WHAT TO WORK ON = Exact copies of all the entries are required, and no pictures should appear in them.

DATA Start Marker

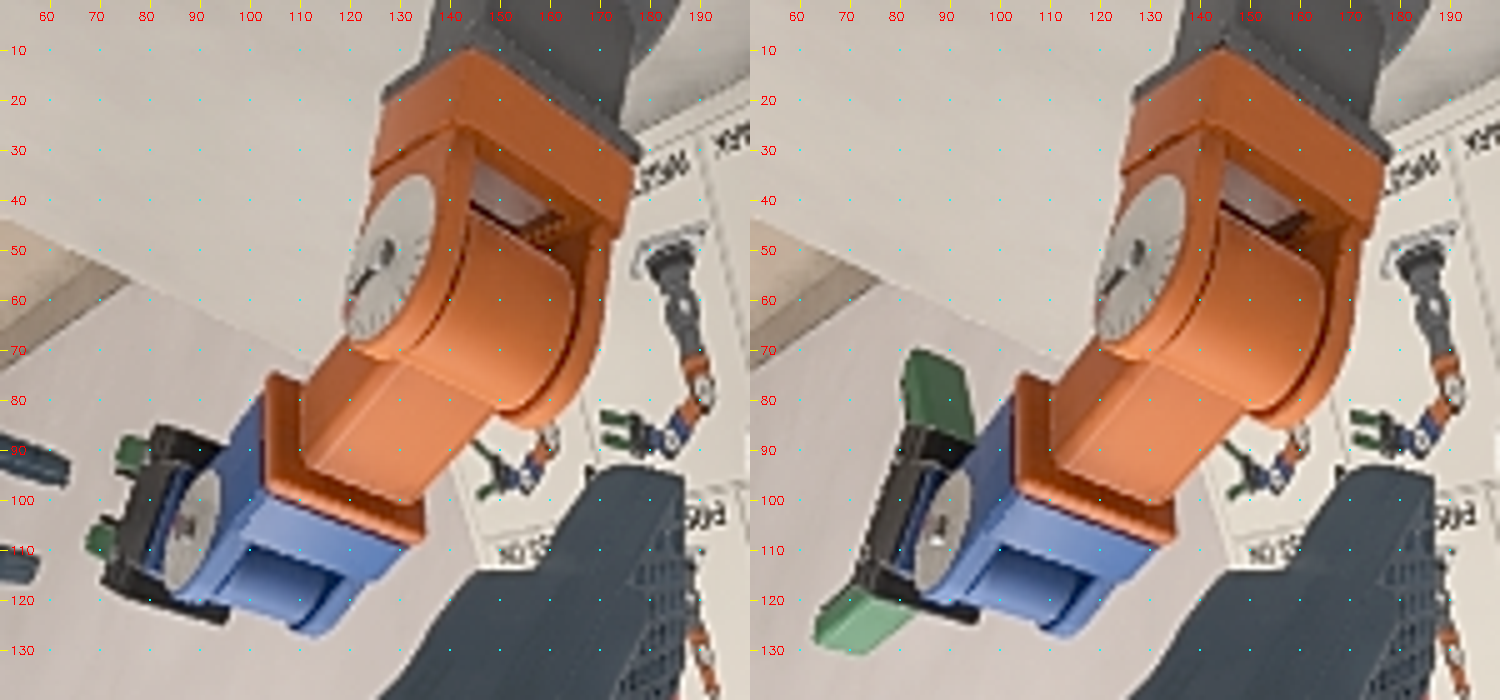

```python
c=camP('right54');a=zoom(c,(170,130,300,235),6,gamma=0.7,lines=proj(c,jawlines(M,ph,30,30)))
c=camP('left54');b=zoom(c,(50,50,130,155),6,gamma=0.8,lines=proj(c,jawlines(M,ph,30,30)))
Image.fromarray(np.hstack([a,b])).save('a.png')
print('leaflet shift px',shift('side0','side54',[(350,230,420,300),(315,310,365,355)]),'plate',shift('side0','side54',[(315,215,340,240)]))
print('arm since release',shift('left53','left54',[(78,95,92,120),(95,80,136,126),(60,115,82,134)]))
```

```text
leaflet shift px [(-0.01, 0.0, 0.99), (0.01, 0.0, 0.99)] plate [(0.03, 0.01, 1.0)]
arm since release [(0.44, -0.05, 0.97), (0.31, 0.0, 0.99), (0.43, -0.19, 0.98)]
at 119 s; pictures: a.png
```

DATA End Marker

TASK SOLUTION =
```python
c=camP('right54');a=zoom(c,(170,130,300,235),6,gamma=0.7,lines=proj(c,jawlines(M,ph,30,30)))
c=camP('left54');b=zoom(c,(50,50,130,155),6,gamma=0.8,lines=proj(c,jawlines(M,ph,30,30)))
Image.fromarray(np.hstack([a,b])).save('a.png')
print('leaflet shift px',shift('side0','side54',[(350,230,420,300),(315,310,365,355)]),'plate',shift('side0','side54',[(315,215,340,240)]))
print('arm since release',shift('left53','left54',[(78,95,92,120),(95,80,136,126),(60,115,82,134)]))
```

```text
leaflet shift px [(-0.01, 0.0, 0.99), (0.01, 0.0, 0.99)] plate [(0.03, 0.01, 1.0)]
arm since release [(0.44, -0.05, 0.97), (0.31, 0.0, 0.99), (0.43, -0.19, 0.98)]
at 119 s; pictures: a.png
```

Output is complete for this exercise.